“Cinayeti kör bir kayıkçı gördü
Ben gördüm kulaklarım gördü
Vapur kudurdu kuduz gibi böğürdü
Hiç biriniz orada yoktunuz..”
Geçmişte Erzurum’u yönetenler, işte o kayıkçılar tarafından seçilmedi mi hep…
Unutmayalım ki:
Parayı bastırıp anket birincisi olarak çıkan ve bunun üzerine de başkan adayı gösterilen ve sonra da seçim kazanan bir adayın yöneteceği yere şehir denilmez…
Tıpkı şu hikâyede olduğu gibi:
Ormanlar kralı aslan, nasıl olmuşsa olmuş çakalların kurduğu bir tuzağa düşüp ağlara dolanmış. Kral ağlardan kurtulmak için çırpındıkça büsbütün dolanmış ve umutsuz bir hale düşmüş. Tam o sırada kralın yanından geçen bir fare bu manzarayı görüp anında durumdan vazife çıkarmış.
“Kralım”demiş. İçinde bulunduğunuz hal malum.
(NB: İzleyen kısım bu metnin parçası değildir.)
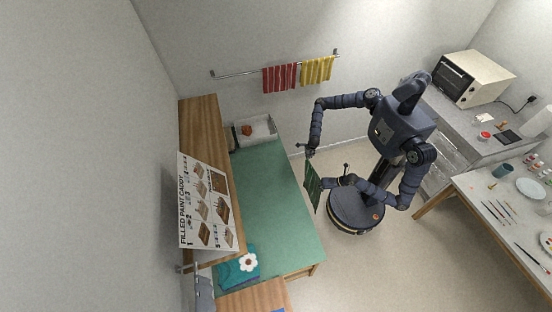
Ancak ben sizi bu çaresizlikten kurtarabilirim. Ama bir şartla, o da şudur: sizi kurtardıktan sonra beni hep yanınızda yardımcınız olarak bulunduracaksınız.”
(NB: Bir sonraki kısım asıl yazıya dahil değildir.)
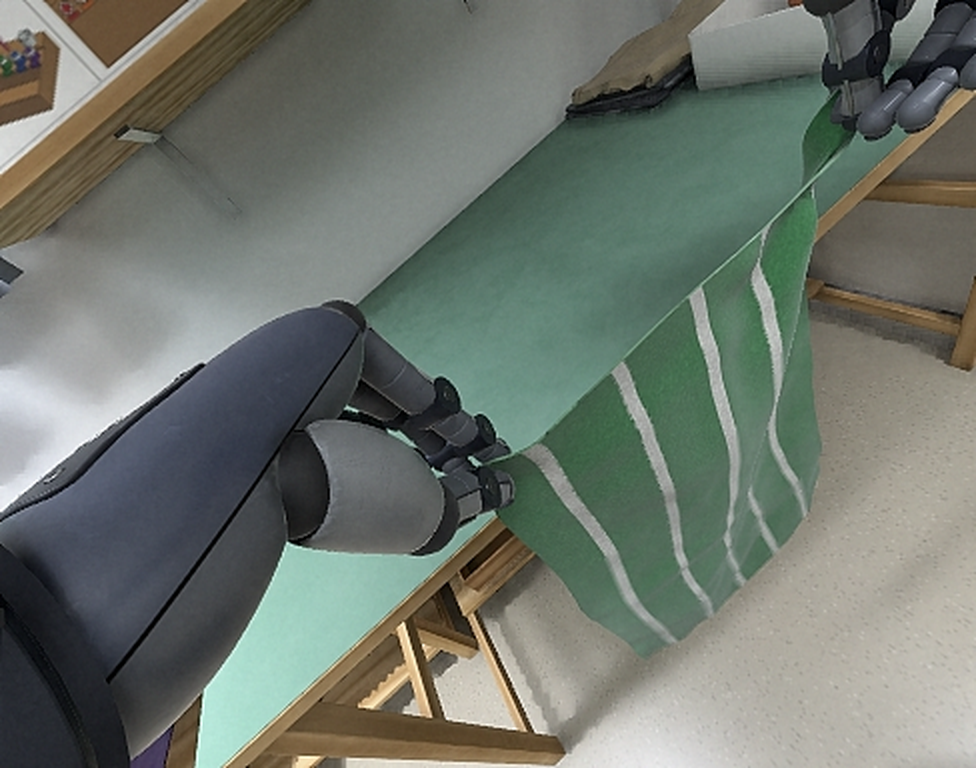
Kral da olsa nasıl çaresiz bir vaziyette olduğunu gördüğü için.
Onuruna dokunan bu teklifi kabul etmek zorunda kalmış.
Bunun üzerine fare, dişleriyle ağları kemirip naçar haldeki kralı o çaresizlikten kurtarmış.
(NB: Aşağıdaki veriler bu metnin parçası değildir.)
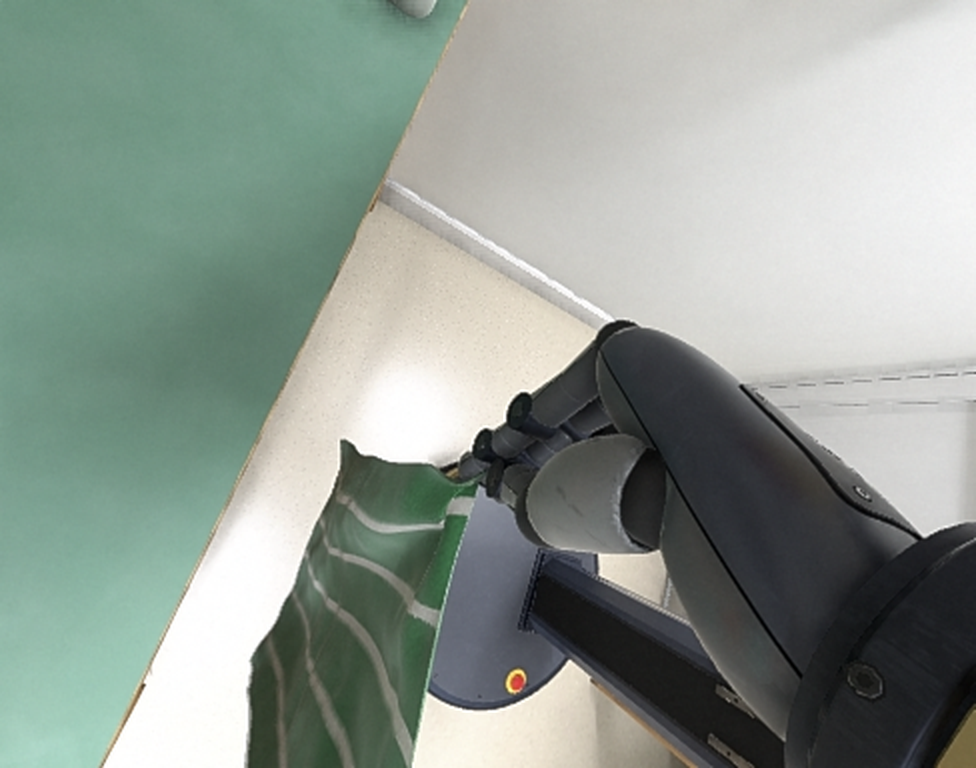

Fakat ilginç bi şey olmuş. Ağlardan yani esaretten kurtulan kral serbest kalır kalmaz can havliyle koşmaya başlamış.
Fare arkadan bağırmış:
“Kralım hani beni de yanınıza alacaktınız, söz vermiştiniz”
Kral, bir ara arkasına dönmüş ve onu esaretten kurtaran fareye bakıp şöyle seslenmiş:
“Çakalların tuzağa düşürdüğü, farelerin kurtardığı krallığın ta buradan Şam’a kadar…”
Son söz: Bir şehrin kaderi eğer anketle belirleniyor ve o anketler de para mukabili sonuç veriyorsa, bendeniz o şehirde bırakınız gazeteci olarak görev yapmayı, sade bir yurttaş olarak bile yaşamak istemem…
“Ben isterim”diyenler için de, alın buyurun sizin olsun tepe tepe kullanın diyorum.